Currency Chaos

Apr 29, 2022·Alasdair Macleod


Gold and silver had a torrid week, particularly for silver which as our headline chart shows is now marginally down on the year. In European trade this morning gold was at $1915, down $14 on the week after falls the week before. Silver was trading at $23.47, down 62 cents, extending recent falls and driving the gold/silver ratio up to 81.4.

Behind the dollar/gold relationship has been weakness of the other principal currencies. The yen and euro have fallen dramatically in recent weeks and have now been joined by sterling. And while we always think of gold in dollar terms, prices in the other currencies are at all-time highs. This is our next chart, which covers the bullish move from end-2015 to last night’s close.

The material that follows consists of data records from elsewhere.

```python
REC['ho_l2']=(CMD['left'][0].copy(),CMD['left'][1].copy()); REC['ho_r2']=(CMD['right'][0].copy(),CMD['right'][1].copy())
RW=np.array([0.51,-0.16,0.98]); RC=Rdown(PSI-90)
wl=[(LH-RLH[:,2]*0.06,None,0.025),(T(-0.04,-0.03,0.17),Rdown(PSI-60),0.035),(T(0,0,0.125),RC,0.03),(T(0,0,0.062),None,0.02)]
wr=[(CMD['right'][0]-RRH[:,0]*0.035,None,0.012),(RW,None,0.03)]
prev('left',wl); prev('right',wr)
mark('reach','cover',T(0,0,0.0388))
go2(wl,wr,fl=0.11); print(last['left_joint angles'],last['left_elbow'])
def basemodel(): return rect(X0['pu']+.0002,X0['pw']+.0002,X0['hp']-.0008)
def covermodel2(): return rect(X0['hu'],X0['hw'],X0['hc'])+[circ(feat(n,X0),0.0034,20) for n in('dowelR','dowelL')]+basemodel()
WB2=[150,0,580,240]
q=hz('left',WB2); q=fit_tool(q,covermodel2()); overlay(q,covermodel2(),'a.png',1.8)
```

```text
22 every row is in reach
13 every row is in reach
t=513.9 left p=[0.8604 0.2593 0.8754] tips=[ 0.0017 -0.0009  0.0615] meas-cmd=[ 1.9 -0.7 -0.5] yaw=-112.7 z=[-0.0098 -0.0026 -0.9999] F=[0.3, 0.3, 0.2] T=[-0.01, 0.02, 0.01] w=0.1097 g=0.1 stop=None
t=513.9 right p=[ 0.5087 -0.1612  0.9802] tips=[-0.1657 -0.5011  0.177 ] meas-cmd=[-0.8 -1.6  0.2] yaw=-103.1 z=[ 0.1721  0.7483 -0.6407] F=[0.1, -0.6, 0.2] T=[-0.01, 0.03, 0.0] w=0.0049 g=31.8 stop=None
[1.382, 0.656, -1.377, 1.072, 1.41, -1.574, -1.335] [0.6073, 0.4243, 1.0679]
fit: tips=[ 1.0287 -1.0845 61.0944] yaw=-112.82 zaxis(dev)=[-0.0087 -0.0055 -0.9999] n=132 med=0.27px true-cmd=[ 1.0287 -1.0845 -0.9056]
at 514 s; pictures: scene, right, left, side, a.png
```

In sterling, gold is at an all-time high, up 111%, in yen up 94.5%, pennies away from its ATH, in euros up 84%, and in dollars up 77%. Due to the flight out of the other currencies, gold in dollars is the worst performer.

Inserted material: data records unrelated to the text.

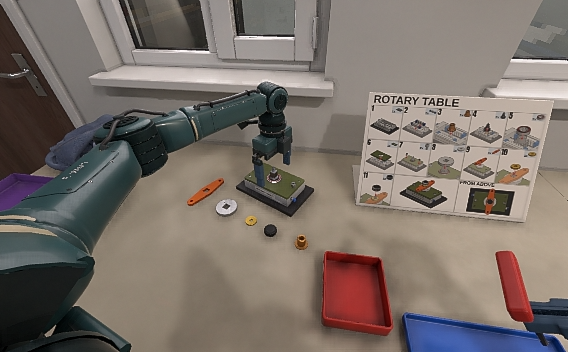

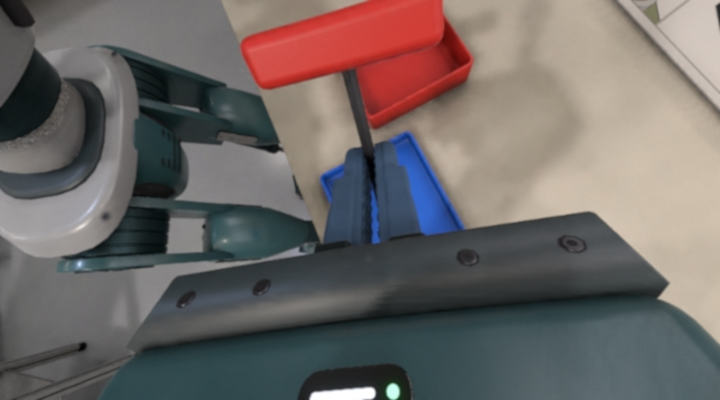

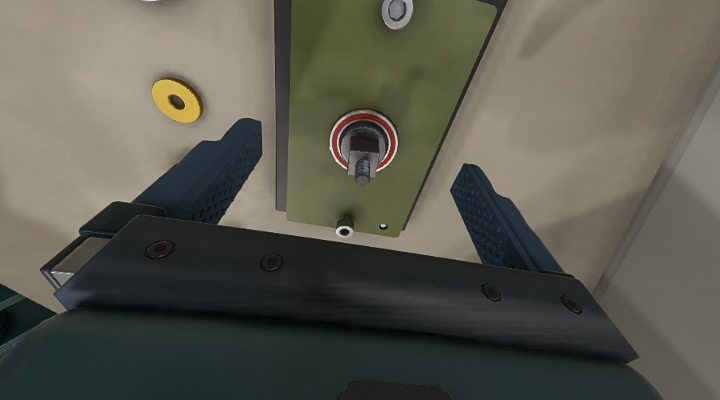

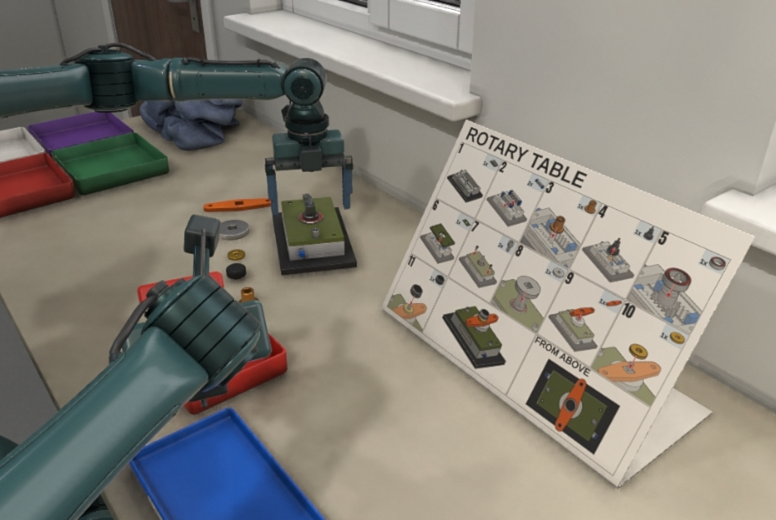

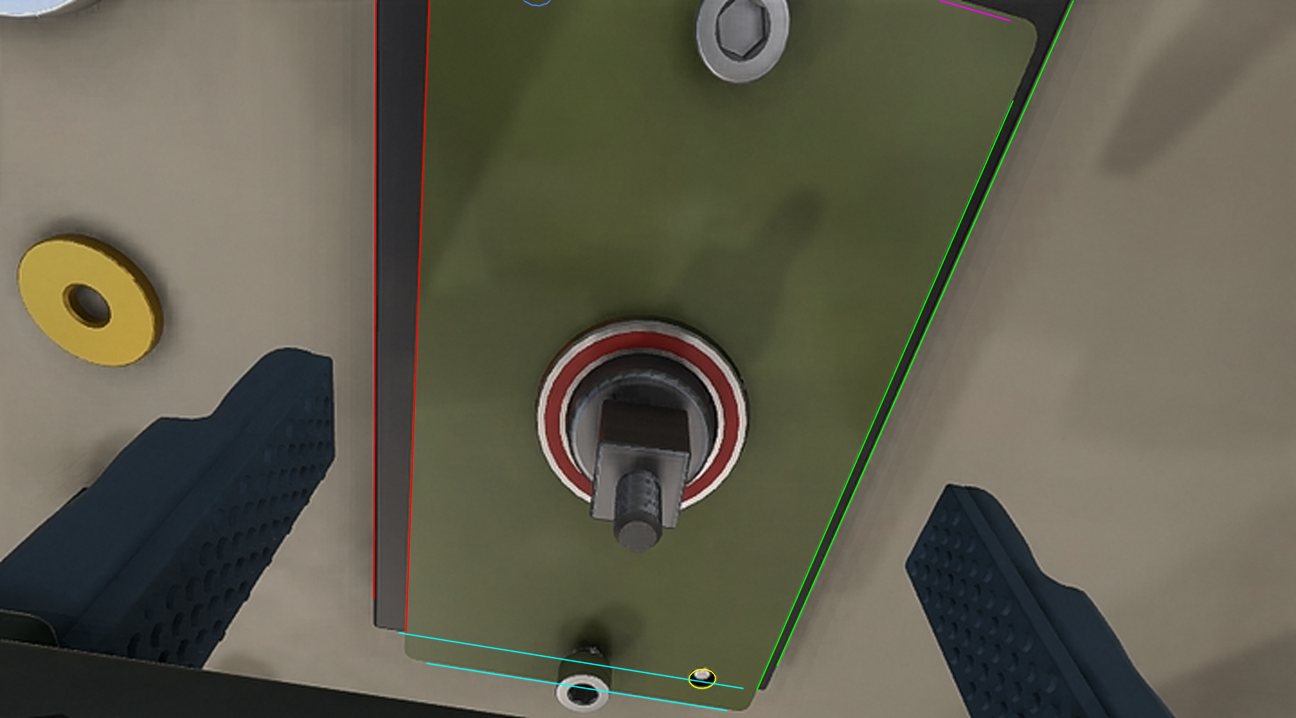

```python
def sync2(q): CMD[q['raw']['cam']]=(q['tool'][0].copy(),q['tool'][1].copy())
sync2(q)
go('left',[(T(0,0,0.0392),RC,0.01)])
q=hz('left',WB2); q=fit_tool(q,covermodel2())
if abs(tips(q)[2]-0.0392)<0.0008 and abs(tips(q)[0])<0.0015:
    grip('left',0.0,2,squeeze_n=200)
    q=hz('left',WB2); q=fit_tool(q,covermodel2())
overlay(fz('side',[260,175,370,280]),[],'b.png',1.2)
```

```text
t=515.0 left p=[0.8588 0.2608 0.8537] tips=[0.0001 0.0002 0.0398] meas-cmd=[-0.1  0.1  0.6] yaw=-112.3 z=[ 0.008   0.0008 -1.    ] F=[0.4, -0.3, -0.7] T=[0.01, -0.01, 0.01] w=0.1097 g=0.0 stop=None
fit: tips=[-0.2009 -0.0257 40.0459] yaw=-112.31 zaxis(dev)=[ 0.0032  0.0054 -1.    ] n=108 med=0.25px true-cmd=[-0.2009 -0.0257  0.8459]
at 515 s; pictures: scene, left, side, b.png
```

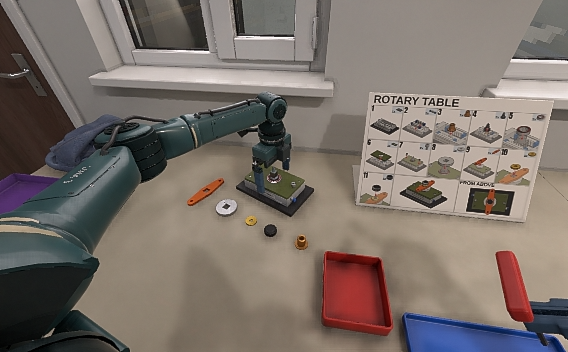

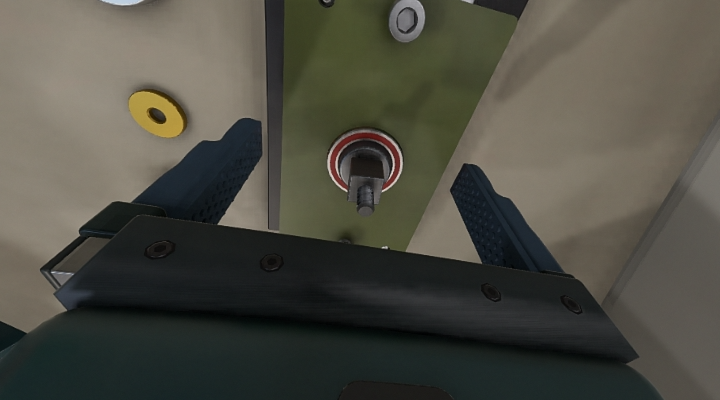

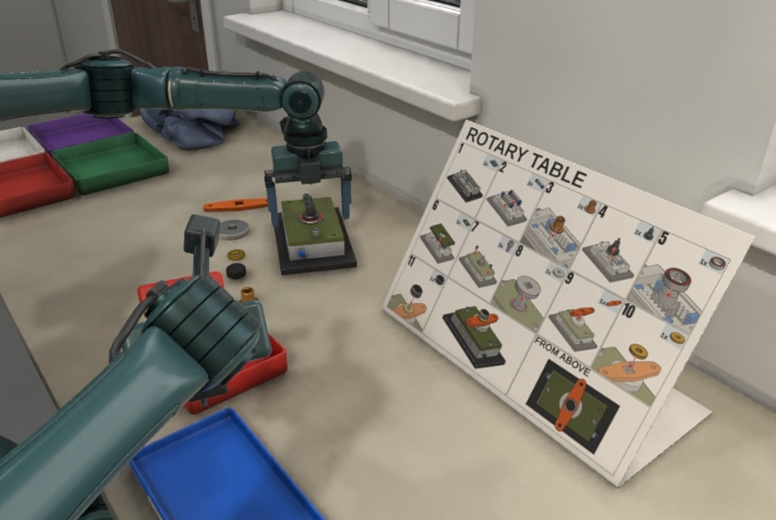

This is reflected in the dollar’s trade weighted index, which is next.



The dollar’s TWI has recovered all its losses from when the Fed went all-in on zero interest rates and monthly QE of $120bn. It is not that the dollar is strong, but first its main TWI component, the euro, has been weak and in recent months so have the yen and sterling. Hence, gold has acted as a good currency hedge against these currencies.

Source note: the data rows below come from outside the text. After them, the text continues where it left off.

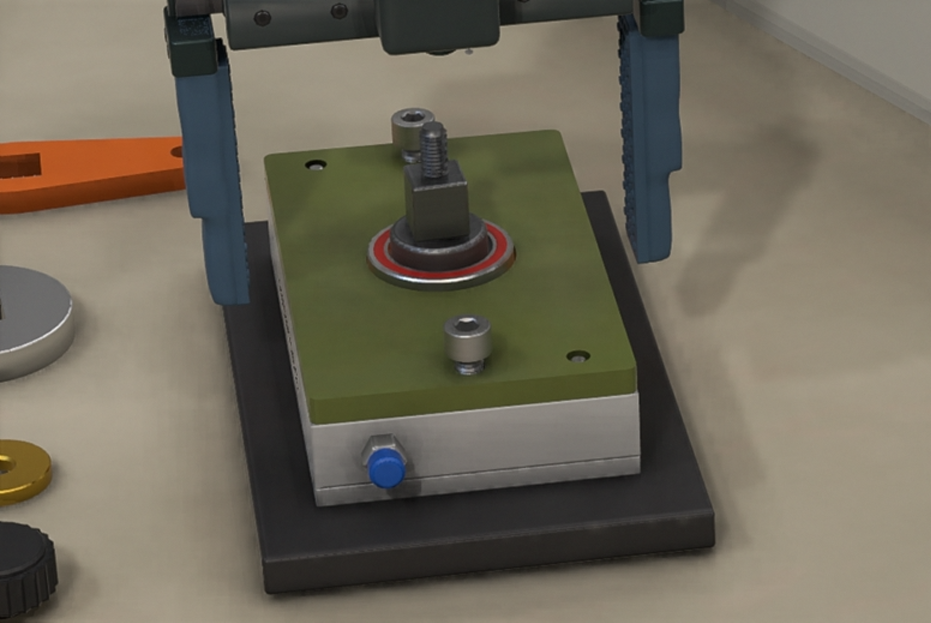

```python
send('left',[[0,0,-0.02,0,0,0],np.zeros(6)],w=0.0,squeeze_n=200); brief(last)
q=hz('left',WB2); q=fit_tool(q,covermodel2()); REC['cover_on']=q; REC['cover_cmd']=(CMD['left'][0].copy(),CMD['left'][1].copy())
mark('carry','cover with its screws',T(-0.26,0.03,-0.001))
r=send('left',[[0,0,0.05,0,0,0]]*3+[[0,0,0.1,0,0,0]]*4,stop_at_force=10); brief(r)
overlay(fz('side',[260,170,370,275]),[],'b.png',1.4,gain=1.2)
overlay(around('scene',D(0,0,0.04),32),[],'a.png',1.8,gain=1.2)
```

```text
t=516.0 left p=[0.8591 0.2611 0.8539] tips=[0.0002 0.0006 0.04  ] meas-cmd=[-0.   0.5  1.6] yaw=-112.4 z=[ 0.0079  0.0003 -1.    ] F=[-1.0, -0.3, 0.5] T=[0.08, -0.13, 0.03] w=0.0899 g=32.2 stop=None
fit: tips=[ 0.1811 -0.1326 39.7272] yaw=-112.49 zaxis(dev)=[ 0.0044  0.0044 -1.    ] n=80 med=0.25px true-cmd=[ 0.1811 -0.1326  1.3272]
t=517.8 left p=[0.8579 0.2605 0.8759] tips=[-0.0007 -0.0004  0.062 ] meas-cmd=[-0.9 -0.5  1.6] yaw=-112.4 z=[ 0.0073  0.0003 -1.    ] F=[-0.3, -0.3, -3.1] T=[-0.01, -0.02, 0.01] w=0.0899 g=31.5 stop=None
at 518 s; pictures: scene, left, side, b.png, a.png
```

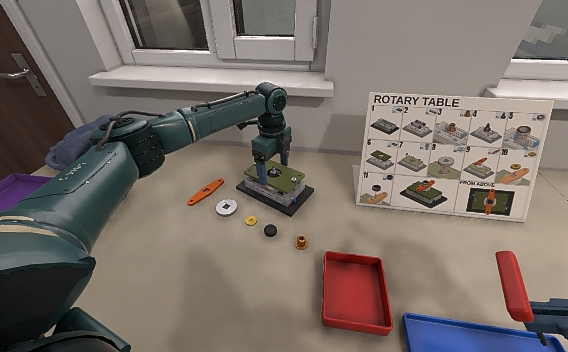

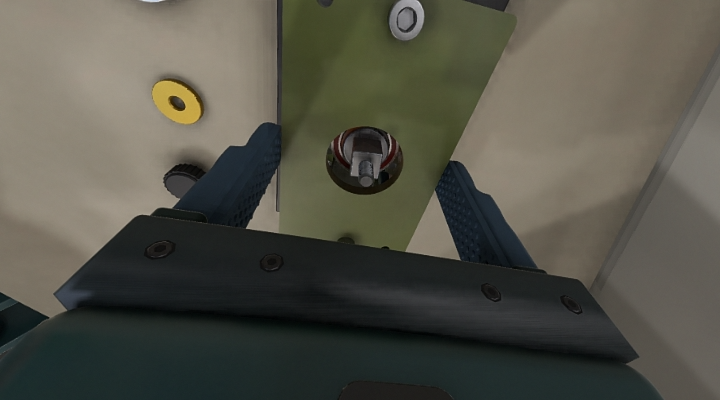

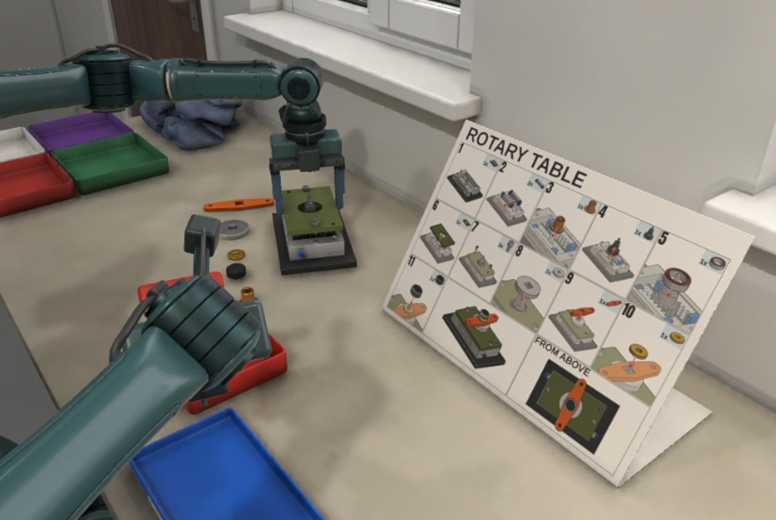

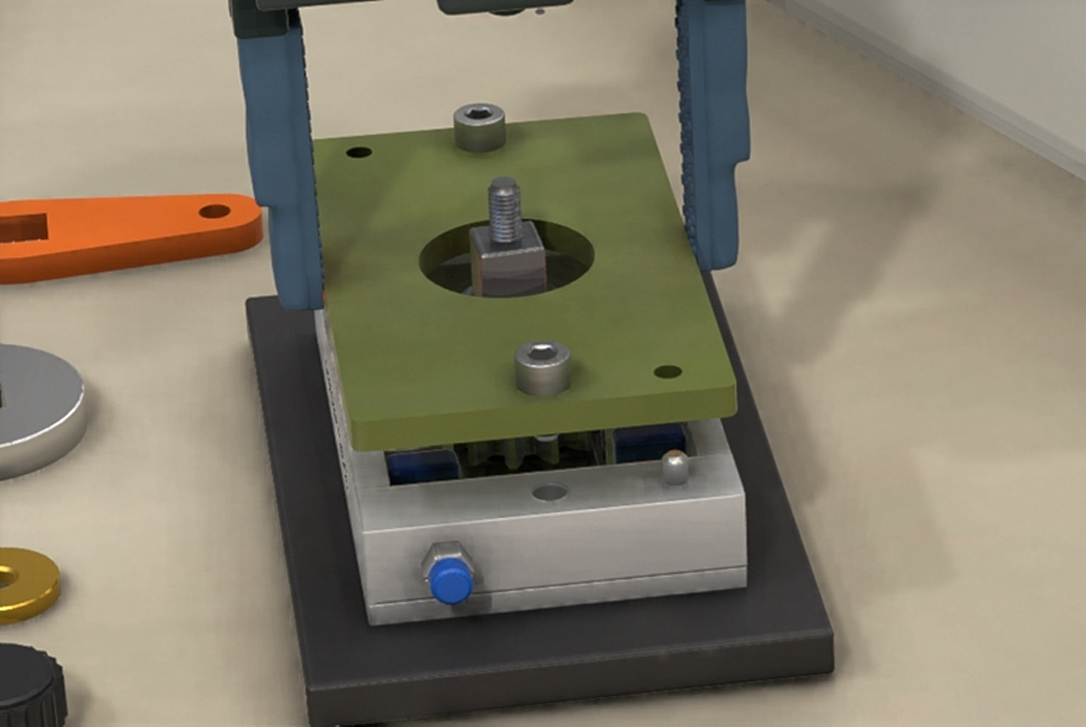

Naturally, in times of crisis the macroeconomic Keynesian crowd turn to the dollar. It is fifty-one years since Bretton Woods was abandoned, and the investment establishment have little understanding of it. Despite half a century of the dollar’s dominance, gold coin remains money legally, while the dollar is just currency.

We should bear this in mind when the factors undermining the yen and euro begin to threaten the dollar and its financial system. Rising interest rates are behind it all. Obviously, the currencies most exposed are those whole central banks impose negative rates, the yen and euro. Furthermore, they have the most highly leveraged banking systems. And to add to their troubles, rising bond yields are undermining the values of central bank assets acquired through QE, rendering them technically insolvent.

Not only are we witnessing rising interest rates, but acute systemic risks are developing as well. They are not limited to the yen and euro. This week we also saw sterling begin to slide, reflecting, perhaps, the international banking risks centred on London.

Those fleeing the gathering currency and systemic storm are likely to discover that dollar safety is purely transient, and it will be time for them to put some effort into understanding that only physical gold and silver are true money, free from counterparty risk.

Meanwhile, with open interest on Comex having declined from 642,000 contracts on 9 March to 563,000 this week, the bullion bank traders have had a hospital pass. Gold’s technical chart still looks alright, even in dollars.